I've seen a few videos but it sure doesn't look like a scientific approach... :DD I know no one would be crazy enough to go out on a limb and market such a thing but that doesn't prevent them from testing. Can you disclose?

I, too, have seen a video done by a competitive product... dubious is a word that comes to mind. The reason I say this it because if you pay close attention they speak of one thickness of glass during the video and speak of a greater thickness as an end notation. Also, looking at the glass panel they are firing their weapon at, there are small patches of material in place that appear to be targeting spots for when they fire. What is that target patch material made of (kevlar)?

There are no official tests by independent laboratories that are known to have been conducted on the question of ballistic resistance of any PET film product.

A rep for CP (Japan) conducted his own testing years ago and videotaped it for documentation. He used, I believe, a 9mm pistol and a shot gun as weapons of choice. Results were striking (pardon the pun)... however, it was conducted using 15 mil on 12mm glass, which is the thinnest glass used to produce bullet-proof glass. The 15 mil may have only acted as a spall shield in this case and no one wants to draw any other conclusions from this test.
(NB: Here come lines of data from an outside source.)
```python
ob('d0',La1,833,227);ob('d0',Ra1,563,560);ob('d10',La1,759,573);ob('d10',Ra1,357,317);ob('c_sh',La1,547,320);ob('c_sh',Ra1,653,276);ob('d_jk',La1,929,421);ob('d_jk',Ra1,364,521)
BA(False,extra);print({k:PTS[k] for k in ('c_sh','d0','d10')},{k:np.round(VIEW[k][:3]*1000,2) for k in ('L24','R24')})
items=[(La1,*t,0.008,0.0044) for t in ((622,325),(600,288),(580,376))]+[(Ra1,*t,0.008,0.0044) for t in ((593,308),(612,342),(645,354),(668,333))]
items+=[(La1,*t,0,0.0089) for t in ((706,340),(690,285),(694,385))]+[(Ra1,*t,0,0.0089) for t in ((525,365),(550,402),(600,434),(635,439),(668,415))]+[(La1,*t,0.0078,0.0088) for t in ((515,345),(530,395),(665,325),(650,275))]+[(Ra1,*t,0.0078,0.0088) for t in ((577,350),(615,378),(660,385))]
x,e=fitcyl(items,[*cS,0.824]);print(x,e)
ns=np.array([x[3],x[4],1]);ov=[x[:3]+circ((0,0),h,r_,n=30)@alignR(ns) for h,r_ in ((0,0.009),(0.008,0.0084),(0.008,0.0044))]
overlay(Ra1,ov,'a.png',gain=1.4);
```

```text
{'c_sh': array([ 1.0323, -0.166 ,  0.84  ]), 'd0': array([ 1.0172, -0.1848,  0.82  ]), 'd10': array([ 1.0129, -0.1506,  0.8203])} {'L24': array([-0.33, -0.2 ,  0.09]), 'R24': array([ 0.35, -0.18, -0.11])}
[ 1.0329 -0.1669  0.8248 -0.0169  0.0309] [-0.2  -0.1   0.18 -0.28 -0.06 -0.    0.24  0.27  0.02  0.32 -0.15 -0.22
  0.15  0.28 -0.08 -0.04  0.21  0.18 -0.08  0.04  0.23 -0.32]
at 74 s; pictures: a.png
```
Another story, Someone I know in Kenya (uses LLumar) was commissioned to apply 15 mil to a vehicle's glass that belonged to a security officer high up in the gov't there. Word from my friend is that when the guy came to pick the car up, he drew his 9mm pistol and shot three times at the passenger side window. Again, the results were interesting. However, I cannot go further in detail than this.

You a smart guy... you, too, understand the numerous variables involved in attempting to reach a classification know as bullet-proof or even bullet-resistant? Once it is achieved in a formal test, it would only be as valid in the field as passing the Dade County large missle test protocol; I.e., worked on that framing, that glass, that silicone, that particular run of PET product, at that distance and speed, with room temperature at this point and the wind coming from this direction. You get my drift!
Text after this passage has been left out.